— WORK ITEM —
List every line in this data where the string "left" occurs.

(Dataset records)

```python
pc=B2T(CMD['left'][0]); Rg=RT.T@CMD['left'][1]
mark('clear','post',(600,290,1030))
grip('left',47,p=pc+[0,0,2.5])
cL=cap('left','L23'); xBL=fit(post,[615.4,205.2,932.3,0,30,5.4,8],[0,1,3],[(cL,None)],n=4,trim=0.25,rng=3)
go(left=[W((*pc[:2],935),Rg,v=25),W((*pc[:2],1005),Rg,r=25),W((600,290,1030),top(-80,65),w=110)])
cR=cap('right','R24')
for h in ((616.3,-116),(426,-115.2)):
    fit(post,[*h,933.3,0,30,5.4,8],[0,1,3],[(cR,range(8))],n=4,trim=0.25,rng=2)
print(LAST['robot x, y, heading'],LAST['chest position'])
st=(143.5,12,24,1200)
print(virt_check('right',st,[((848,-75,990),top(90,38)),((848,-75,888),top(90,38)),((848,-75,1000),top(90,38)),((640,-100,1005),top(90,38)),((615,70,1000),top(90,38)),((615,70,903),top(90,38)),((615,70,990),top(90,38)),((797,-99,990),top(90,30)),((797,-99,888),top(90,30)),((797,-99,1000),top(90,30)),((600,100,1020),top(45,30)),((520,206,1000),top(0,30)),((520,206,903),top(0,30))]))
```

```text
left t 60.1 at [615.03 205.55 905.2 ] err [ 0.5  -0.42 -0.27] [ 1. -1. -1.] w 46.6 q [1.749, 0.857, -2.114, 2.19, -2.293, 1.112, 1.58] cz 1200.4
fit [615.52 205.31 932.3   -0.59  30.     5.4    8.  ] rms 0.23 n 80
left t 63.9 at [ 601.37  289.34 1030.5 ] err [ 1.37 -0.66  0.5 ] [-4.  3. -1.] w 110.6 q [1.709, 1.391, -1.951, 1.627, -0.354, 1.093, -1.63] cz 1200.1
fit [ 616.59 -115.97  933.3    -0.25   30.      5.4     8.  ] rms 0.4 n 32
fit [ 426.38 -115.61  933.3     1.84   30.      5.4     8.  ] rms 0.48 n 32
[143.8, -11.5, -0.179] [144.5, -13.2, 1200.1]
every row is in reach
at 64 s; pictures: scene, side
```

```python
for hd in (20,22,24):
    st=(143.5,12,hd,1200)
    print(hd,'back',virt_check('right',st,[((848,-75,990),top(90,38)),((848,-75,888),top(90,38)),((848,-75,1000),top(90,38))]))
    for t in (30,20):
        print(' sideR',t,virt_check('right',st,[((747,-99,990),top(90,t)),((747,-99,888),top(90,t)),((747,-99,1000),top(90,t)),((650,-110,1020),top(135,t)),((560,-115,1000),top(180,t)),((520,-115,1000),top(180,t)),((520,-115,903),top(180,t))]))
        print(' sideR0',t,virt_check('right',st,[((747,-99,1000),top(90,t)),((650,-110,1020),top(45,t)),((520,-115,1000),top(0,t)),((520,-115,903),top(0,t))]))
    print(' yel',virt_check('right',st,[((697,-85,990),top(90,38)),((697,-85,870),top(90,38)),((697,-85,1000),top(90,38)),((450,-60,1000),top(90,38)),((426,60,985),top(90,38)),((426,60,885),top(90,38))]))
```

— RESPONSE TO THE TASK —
pc=B2T(CMD['left'][0]); Rg=RT.T@CMD['left'][1]
grip('left',47,p=pc+[0,0,2.5])
cL=cap('left','L23'); xBL=fit(post,[615.4,205.2,932.3,0,30,5.4,8],[0,1,3],[(cL,None)],n=4,trim=0.25,rng=3)
go(left=[W((*pc[:2],935),Rg,v=25),W((*pc[:2],1005),Rg,r=25),W((600,290,1030),top(-80,65),w=110)])
left t 60.1 at [615.03 205.55 905.2 ] err [ 0.5  -0.42 -0.27] [ 1. -1. -1.] w 46.6 q [1.749, 0.857, -2.114, 2.19, -2.293, 1.112, 1.58] cz 1200.4
left t 63.9 at [ 601.37  289.34 1030.5 ] err [ 1.37 -0.66  0.5 ] [-4.  3. -1.] w 110.6 q [1.709, 1.391, -1.951, 1.627, -0.354, 1.093, -1.63] cz 1200.1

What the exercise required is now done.